Куда девались 2 миллиарда, которых стоила война с Японией?
Куда девались Порт-Артур, Дальний и пол-Сахалина?
Куда девались 50 миллионов руб., которые должны были получить рабочие за свою работу на фабриках в 1905 г., если б не бастовали?
Куда девался миллиард рублей, которые потеряла русская промышленность вследствие забастовок?
Куда девались те миллионы и десятки миллионов рублей, которые потеряла казна вследствие забастовок и неурядиц?
Куда девались тысячи подожженных усадеб и замков, с их сокровищами культуры?
Куда девалась у правительства голова?
Все это несравненно важнее шапки г.

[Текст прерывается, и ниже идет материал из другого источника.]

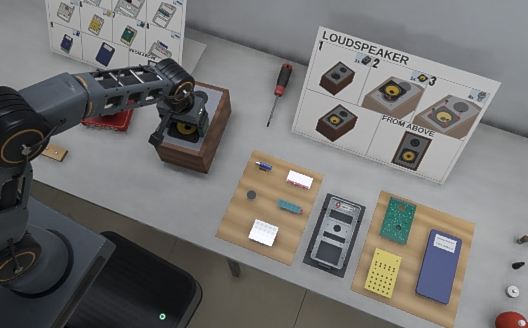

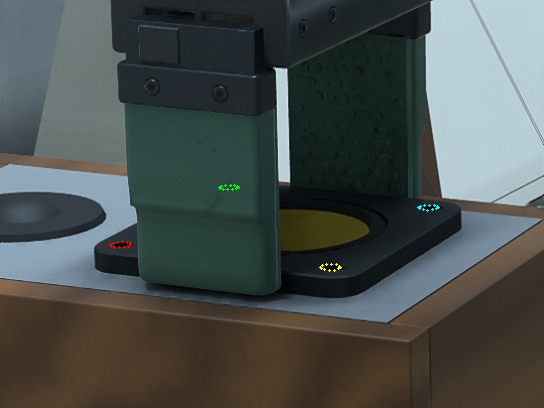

Мережковского, но все-таки, куда девалась и эта шапка? Вопрос совсем не праздный. Г. Мережковский, конечно, согласился бы заплатить и дороже за «ощущение» обыска. Но шапка его. Он имеет на нее неоспоримое право и она должна быть отыскана, как крупный бриллиант, как ожерелье королевы, ибо тут дело в том, что она пропала во время обыска.
Описывая этот случай, г. Мережковский, по обычаю, углубляется слишком глубоко и, может быть, трактует этот сюжет слишком трагически и слишком расширительно. Но уж таково свойство его таланта, который постоянно то хочет достигнуть до Бога, то спуститься в преисподнюю, к сатане. Я беру этот вопрос в его простой, житейской форме, всякому доступной и близкой. Обыск сам по себе есть только полицейский акт, существующий во всех государствах в тех или других неприятных формах. Несомненно он очень неприятен и очень оскорбителен для лиц невинных и несправедливо заподозренных. Но если политические обстоятельства требуют обыска даже у «белой голубицы» и у трезвенного поклонника Вакха, то, сделайте ваше одолжение, обыскивайте. Но шапка должна быть налицо, если в ней не «зашит донос на Гетмана злодея царю Петру от Кочубея». Поэтому, г. Мережковский, возвратившийся домой в дамской шляпке, имеет право спросить: «Куда девалась моя шапка, ваше сиятельство»?
Если б у правительства спрашивали так же смело, куда девалась хоть часть того, что пропало и пропадало, пропадало миллионами и миллиардами, то было бы очень хорошо, очень независимо и очень практично. Вся опасность для г. Мережковского в этом публичном запросе заключалась в том, что шапка его может сделаться знаменитее, чем там голова, которую она покрывала, и во всяком случае прибавить нечто к его знаменитости. Но он рискнул и этим и превосходно сделал.
Это первый случай в истории нашей культуры, где шапка играет такую большую роль, и отныне она вещь музейная. Тем необходимее ее отыскать. Говорят, был такой коллекционер, который отыскивал топор Петра Великого, тот самый топор, которым победитель Карла XII прорубил окно в Европу. Топор этот «умственный», а шапка г. Мережковского вещь реальная и отыскать ее можно. Может быть и она что-нибудь скажет об Европе, если описать ее похождения с искусством художника.